The individual lesson
What Peterson tells his students to take from Solzhenitsyn is not, primarily, a political program. It is a personal one. Clean up your own life before you attempt to reorganize society. Tell the truth, because the Gulag ran on lies — lies about production quotas, lies about guilt, lies about the camps themselves — and Solzhenitsyn's prescription was "live not by lies." Take responsibility for the evil you are capable of, because the people who built the camps were the ones who refused to. Peterson insists that the most consequential political act available to an individual is to refuse to participate in the lie. That refusal is costly; it can cost you your career, your freedom, your life. But it is the one act that cannot be co-opted by the machinery of atrocity. The person who tells the truth when everyone around him is lying does not stop the machine — but he refuses to be its fuel. And that, Peterson argues, is where defense against totalitarianism begins: not in legislation, but in the decision made by one person, in one moment, to say what is true.
The memory, buried again
Solzhenitsyn's deepest fear was not only that the camps had existed, but that a nation might decline to remember what it had done. That fear has proven well founded. In November 2024, Russian authorities closed Moscow's Gulag History Museum, citing fire-safety violations; in January 2025 its long-serving director, Roman Romanov, was dismissed. The institution that had documented the camps for the public is to be replaced by an exhibition on Nazi crimes against the Soviet people — the suffering quietly relocated from a wound the state inflicted to one it endured. Memorial, the organization founded in the Soviet twilight by dissidents including the physicist Andrei Sakharov to record the names of the repressed, was ordered liquidated in 2021 and later designated an “undesirable organization,” making the work of remembrance itself a crime. Peterson's reading gains a grim second life here: the capacity that built the archipelago did not die with Stalin, and neither did the impulse to bury the evidence. To erase the memory of an atrocity is to prepare the ground for its repetition — which is precisely why Solzhenitsyn insisted that telling the truth, naming what happened, refusing the official lie, is not a historical courtesy but a present defense.
The Gulag is not a museum piece.

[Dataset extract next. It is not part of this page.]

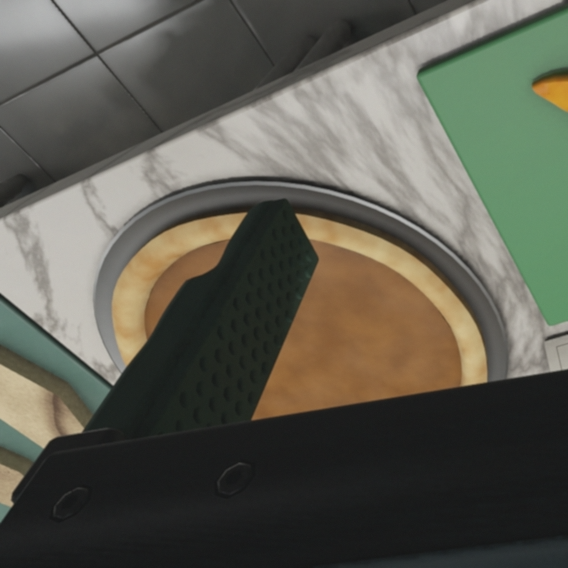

Peterson's insistence is that the capacity that built it is permanent, distributed, and personal — and therefore the defense against it is also personal. Read the book, he says. It is long, and it is brutal, and it is necessary. Because the question Solzhenitsyn forces you to answer is not what they did, but what you would do. And the only honest answer begins with the possibility that you, too, could have been complicit.